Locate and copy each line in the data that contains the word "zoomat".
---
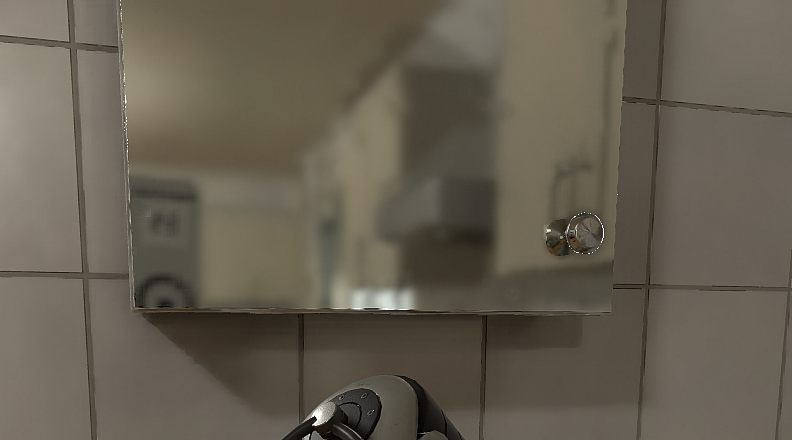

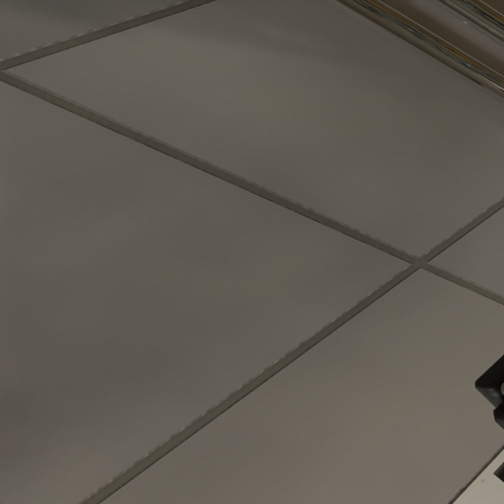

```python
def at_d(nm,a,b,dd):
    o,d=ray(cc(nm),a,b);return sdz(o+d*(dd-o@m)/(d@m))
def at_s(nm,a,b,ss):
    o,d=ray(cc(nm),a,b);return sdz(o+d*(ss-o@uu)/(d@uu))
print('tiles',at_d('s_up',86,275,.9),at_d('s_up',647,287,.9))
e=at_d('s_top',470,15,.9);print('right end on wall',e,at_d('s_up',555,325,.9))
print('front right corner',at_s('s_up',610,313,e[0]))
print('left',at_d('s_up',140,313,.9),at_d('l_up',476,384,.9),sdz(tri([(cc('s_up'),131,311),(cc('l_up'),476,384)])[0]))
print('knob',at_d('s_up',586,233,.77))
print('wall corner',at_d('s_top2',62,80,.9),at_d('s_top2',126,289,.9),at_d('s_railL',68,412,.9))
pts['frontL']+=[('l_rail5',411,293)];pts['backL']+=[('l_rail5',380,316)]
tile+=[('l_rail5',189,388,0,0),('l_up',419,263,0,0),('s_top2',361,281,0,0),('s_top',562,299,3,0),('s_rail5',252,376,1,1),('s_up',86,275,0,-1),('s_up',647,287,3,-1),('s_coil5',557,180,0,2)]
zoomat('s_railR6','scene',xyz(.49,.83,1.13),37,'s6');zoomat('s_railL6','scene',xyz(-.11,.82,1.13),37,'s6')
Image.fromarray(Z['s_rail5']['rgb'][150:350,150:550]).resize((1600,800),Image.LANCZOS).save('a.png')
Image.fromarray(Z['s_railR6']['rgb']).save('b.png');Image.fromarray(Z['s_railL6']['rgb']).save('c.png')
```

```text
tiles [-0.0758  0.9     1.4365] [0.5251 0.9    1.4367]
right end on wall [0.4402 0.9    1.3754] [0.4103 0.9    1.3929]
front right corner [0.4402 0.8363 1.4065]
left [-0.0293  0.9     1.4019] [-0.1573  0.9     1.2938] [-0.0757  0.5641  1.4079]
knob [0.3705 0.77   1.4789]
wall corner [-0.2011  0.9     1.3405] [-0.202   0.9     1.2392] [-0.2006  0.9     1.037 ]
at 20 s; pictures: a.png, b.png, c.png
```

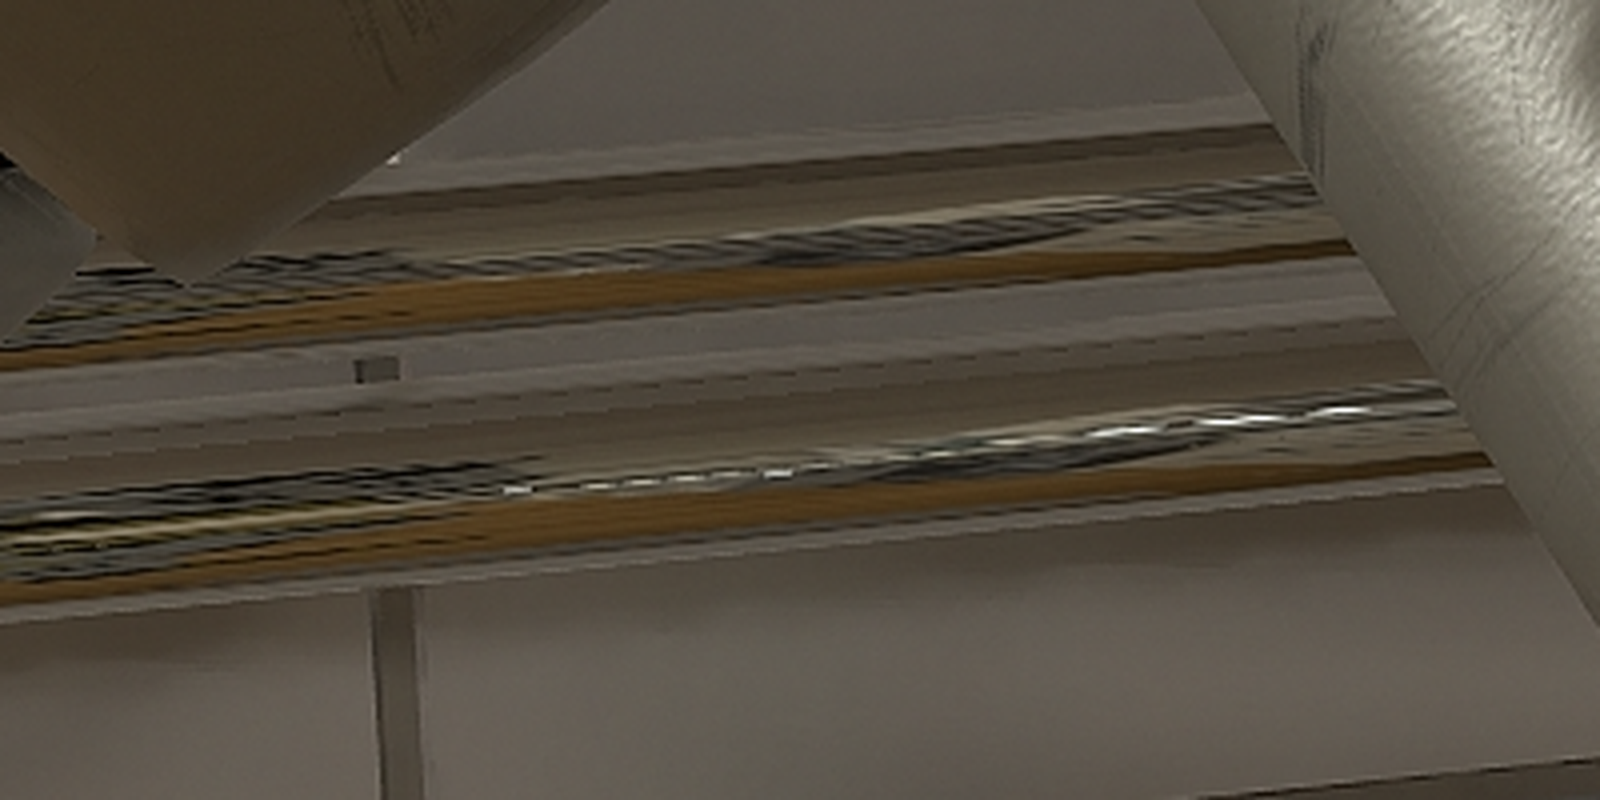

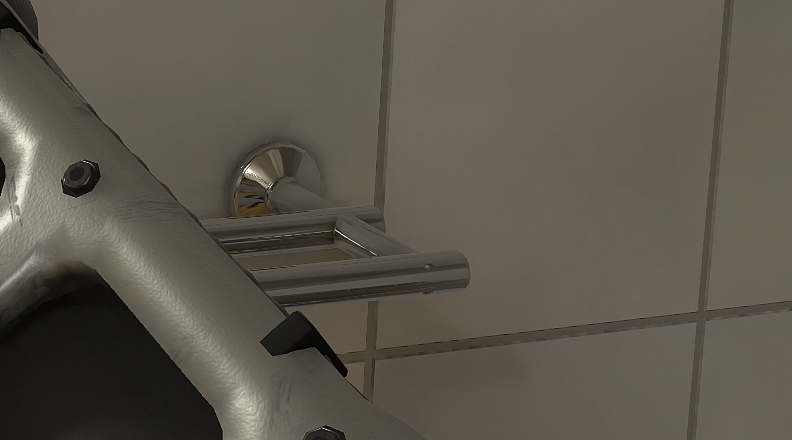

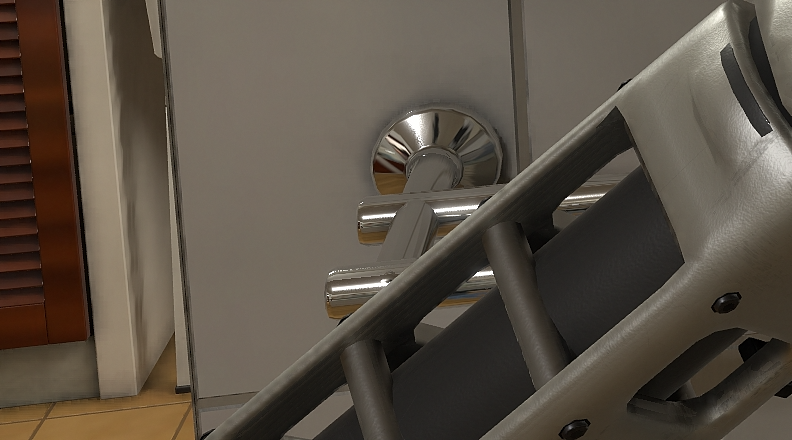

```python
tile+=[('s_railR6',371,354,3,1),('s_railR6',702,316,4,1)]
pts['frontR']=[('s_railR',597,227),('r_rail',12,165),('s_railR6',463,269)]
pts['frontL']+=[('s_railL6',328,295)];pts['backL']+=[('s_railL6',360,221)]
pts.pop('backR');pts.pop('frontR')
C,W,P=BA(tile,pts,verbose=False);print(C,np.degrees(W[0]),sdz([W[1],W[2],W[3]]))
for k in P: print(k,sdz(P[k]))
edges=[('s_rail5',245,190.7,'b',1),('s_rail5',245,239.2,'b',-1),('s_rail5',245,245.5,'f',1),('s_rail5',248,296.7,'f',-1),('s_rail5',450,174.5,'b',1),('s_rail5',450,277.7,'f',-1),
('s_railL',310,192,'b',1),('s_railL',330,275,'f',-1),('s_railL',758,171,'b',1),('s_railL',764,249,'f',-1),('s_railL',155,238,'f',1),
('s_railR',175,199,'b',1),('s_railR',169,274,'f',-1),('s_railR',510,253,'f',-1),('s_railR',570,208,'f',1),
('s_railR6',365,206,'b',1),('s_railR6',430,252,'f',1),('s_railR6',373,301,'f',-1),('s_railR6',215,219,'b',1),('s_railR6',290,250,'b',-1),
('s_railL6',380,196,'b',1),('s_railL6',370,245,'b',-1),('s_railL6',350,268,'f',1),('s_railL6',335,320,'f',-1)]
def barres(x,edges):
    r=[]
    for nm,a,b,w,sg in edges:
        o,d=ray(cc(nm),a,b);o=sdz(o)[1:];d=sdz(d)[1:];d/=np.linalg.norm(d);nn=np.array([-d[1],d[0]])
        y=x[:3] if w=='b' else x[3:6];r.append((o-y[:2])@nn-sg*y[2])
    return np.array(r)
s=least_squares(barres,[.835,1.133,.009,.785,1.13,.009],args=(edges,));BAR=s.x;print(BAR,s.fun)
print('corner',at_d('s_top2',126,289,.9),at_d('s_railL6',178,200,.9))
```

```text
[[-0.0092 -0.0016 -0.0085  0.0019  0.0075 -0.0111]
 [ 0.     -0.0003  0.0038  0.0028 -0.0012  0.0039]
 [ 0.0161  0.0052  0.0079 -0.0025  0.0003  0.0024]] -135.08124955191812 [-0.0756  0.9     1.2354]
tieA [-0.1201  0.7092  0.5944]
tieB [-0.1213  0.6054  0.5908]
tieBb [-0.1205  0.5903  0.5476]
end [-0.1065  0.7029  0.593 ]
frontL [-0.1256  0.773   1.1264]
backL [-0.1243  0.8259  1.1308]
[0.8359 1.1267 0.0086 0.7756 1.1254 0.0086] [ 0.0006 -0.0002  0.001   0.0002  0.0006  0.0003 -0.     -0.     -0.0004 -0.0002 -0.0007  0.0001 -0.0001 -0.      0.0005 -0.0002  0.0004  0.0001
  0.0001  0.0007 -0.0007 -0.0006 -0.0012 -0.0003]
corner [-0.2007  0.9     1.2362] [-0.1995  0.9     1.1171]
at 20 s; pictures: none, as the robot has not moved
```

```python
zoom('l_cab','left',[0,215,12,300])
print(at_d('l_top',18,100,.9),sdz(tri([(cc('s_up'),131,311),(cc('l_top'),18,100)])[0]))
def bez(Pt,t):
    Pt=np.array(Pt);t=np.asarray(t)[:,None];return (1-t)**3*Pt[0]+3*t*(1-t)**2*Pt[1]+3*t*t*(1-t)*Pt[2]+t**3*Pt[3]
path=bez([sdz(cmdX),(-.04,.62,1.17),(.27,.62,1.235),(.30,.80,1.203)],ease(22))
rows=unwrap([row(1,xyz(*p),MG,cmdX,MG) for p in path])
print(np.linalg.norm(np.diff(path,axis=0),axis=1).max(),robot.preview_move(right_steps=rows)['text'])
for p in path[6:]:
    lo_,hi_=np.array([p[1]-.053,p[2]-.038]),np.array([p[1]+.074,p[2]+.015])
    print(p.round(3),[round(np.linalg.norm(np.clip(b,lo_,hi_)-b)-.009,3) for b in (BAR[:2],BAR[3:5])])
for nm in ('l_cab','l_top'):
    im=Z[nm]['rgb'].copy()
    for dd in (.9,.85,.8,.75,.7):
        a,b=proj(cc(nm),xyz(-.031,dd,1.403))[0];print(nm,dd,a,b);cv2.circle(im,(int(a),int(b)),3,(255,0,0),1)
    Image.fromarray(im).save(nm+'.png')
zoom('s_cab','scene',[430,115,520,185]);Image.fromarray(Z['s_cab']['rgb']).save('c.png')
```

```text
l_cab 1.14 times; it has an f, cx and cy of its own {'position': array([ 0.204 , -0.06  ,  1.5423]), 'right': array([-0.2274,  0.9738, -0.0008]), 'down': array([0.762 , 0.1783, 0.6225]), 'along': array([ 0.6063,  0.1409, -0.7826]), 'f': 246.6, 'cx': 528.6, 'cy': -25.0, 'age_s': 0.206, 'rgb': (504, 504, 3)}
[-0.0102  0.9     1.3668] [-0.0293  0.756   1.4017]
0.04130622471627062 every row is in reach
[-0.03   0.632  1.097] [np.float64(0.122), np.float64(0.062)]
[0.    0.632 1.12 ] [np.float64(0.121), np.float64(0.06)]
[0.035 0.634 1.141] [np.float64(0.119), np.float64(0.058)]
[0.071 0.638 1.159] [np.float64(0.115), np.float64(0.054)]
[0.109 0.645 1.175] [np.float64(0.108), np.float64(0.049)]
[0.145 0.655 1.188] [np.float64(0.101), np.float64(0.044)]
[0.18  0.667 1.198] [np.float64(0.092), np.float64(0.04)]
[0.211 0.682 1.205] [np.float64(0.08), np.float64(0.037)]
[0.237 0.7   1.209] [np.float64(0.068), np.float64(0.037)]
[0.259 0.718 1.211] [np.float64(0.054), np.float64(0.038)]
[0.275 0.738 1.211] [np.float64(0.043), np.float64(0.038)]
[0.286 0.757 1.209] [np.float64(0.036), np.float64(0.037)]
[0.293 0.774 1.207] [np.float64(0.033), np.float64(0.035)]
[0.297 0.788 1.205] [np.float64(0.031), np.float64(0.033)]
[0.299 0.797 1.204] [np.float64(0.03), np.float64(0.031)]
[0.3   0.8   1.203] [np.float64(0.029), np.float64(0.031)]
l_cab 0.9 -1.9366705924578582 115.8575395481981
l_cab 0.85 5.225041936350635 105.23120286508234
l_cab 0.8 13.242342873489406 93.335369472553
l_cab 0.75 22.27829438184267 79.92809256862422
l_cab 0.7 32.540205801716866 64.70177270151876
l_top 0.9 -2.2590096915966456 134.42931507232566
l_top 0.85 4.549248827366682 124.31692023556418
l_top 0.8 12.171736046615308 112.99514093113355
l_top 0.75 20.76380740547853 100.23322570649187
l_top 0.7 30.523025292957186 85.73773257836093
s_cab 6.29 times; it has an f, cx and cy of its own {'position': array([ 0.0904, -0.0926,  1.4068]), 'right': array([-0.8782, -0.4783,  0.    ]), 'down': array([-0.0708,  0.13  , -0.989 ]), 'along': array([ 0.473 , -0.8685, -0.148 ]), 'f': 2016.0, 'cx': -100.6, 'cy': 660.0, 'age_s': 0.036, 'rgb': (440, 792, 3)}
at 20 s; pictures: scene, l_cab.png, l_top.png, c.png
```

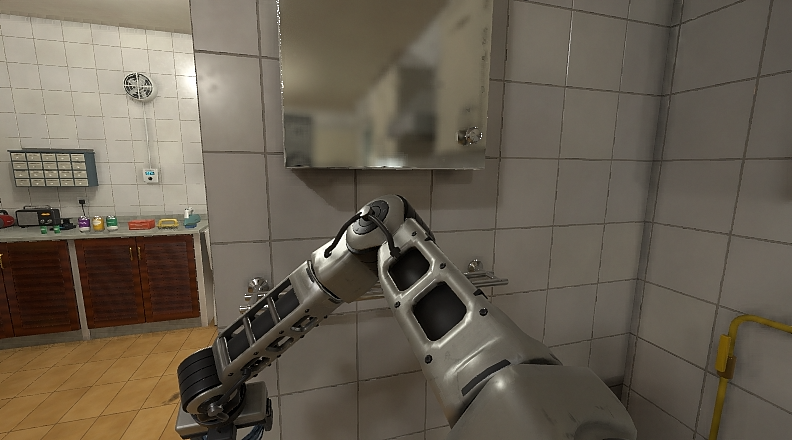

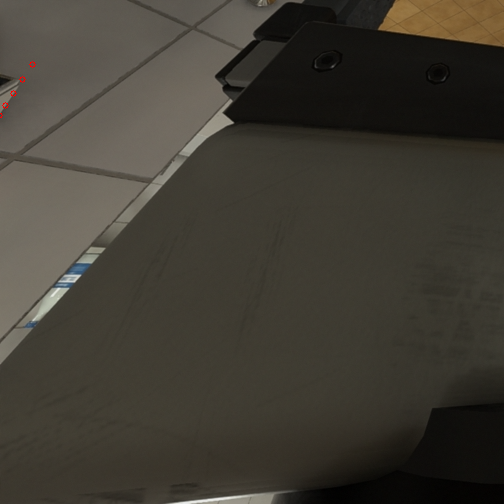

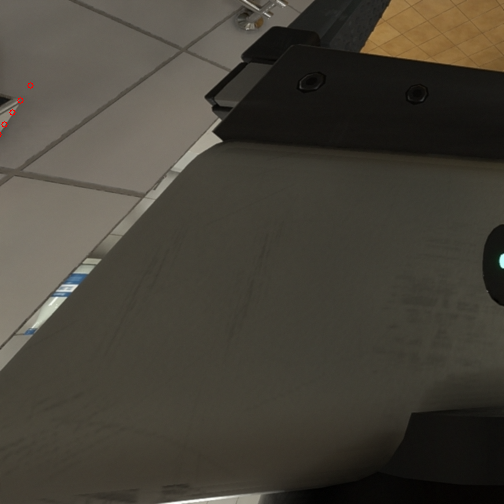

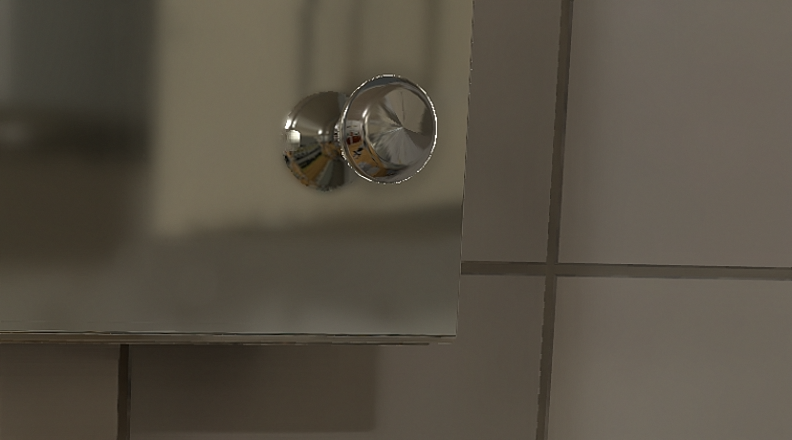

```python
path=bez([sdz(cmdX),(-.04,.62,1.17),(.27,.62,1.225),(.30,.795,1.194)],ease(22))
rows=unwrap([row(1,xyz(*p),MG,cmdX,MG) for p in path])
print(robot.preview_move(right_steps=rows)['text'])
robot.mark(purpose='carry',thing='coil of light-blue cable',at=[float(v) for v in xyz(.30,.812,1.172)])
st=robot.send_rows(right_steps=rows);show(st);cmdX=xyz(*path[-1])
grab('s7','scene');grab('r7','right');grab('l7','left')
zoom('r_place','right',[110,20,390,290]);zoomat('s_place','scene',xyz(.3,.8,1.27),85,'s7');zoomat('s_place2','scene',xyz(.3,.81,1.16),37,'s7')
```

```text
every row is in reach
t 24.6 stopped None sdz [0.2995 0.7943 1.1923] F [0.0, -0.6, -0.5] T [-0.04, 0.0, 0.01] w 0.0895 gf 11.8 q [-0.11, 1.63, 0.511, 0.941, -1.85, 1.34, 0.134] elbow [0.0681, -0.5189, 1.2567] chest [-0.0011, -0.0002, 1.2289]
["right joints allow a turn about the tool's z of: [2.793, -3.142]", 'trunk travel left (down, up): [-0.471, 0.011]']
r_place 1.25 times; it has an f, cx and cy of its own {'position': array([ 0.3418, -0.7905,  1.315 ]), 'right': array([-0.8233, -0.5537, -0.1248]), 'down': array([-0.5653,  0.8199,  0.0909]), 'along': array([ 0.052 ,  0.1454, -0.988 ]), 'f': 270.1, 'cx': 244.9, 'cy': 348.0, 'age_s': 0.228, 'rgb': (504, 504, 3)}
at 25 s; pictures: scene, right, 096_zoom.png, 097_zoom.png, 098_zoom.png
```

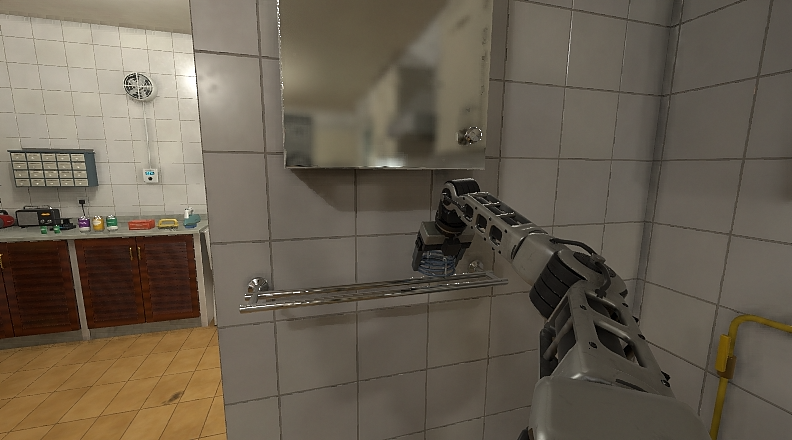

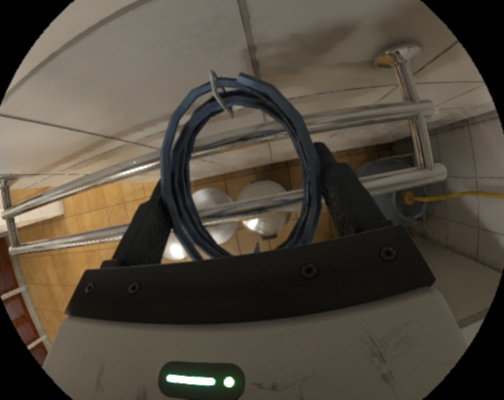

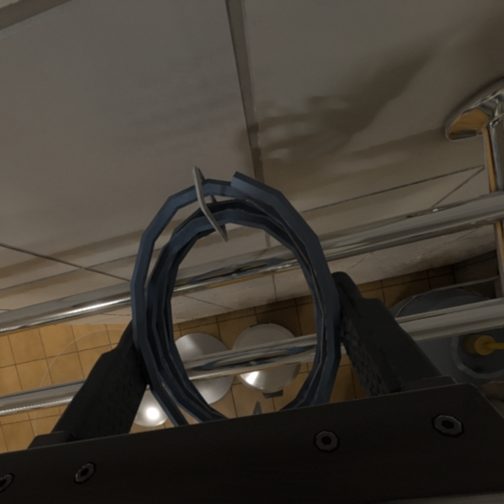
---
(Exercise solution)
zoomat('s_railR6','scene',xyz(.49,.83,1.13),37,'s6');zoomat('s_railL6','scene',xyz(-.11,.82,1.13),37,'s6')
zoom('r_place','right',[110,20,390,290]);zoomat('s_place','scene',xyz(.3,.8,1.27),85,'s7');zoomat('s_place2','scene',xyz(.3,.81,1.16),37,'s7')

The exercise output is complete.